Post  Sandie on Thu Feb 17, 2011 12:03 pm

When in 1042, an English king regained the throne, namely Edward the Confessor, he turned out to be a harbinger of French influence rather than a restorer of the English tongue. A king perhaps wiser in the ways of heaven than the ways of earth, and, what is more to the point, one who had spent a long period in exile, Edward cultivated close relations with the dukes of Normandy and even, in 1050, appointed a Frenchman as bishop of London.
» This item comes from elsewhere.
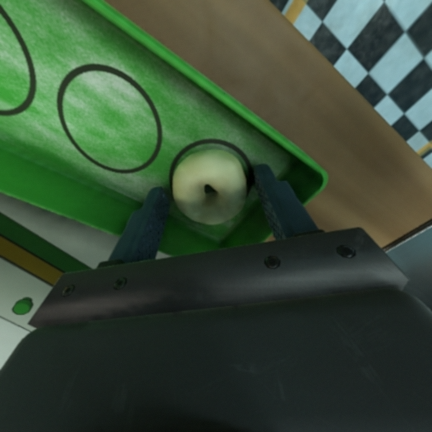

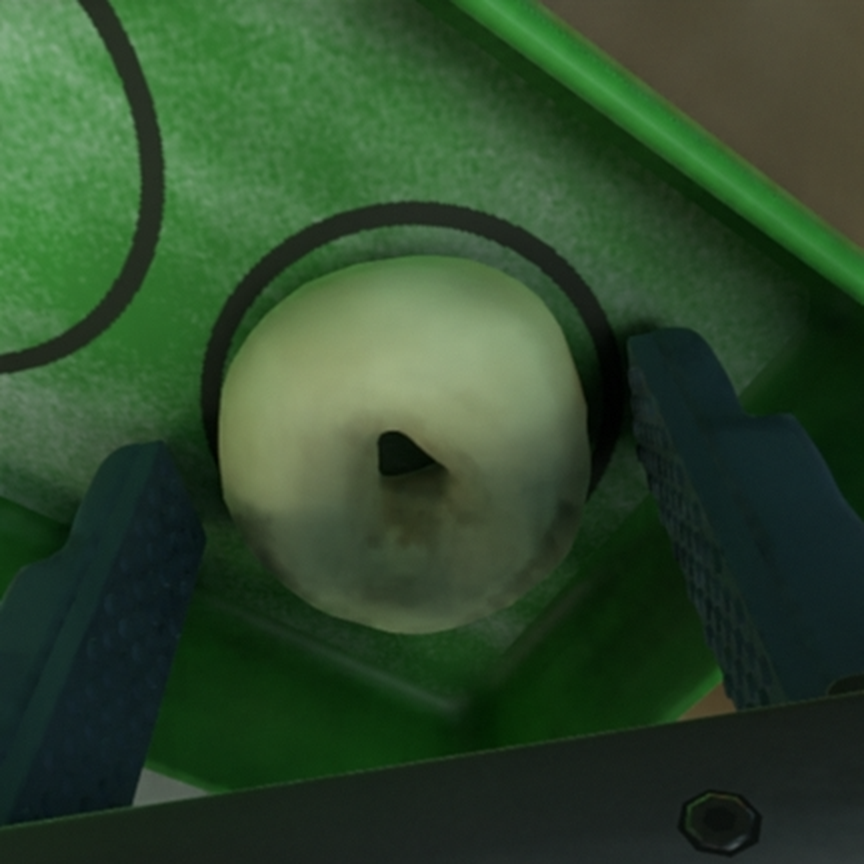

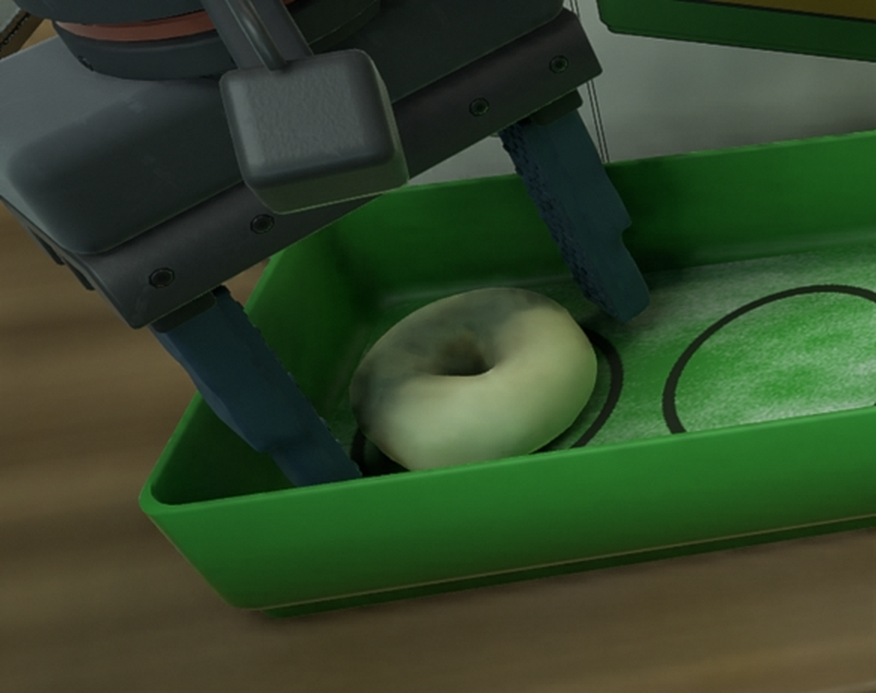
When Edward died in January 1066 he had managed, with the help of the rival claimants, to muddy the succession to the throne sufficiently to ensure that both Harold and William of Normandy could lay reasonable claim to the throne, and neither was reluctant to do so.
It is most reasonable to suggest that the most important immediate effect of the Norman Conquest was political and that the most important long-term effects were cultural.
The Cambridge History of the English Language, p.9-10

The Norman Conquest was the last successful invasion of England by a foreign claimant. Others have tried – such as the Spanish, the French, the Germans – and failed. We can therefore look back on the Norman Conquest as helping to shape the England of the present. The importance of 1066 is seen in the permanence of those changes.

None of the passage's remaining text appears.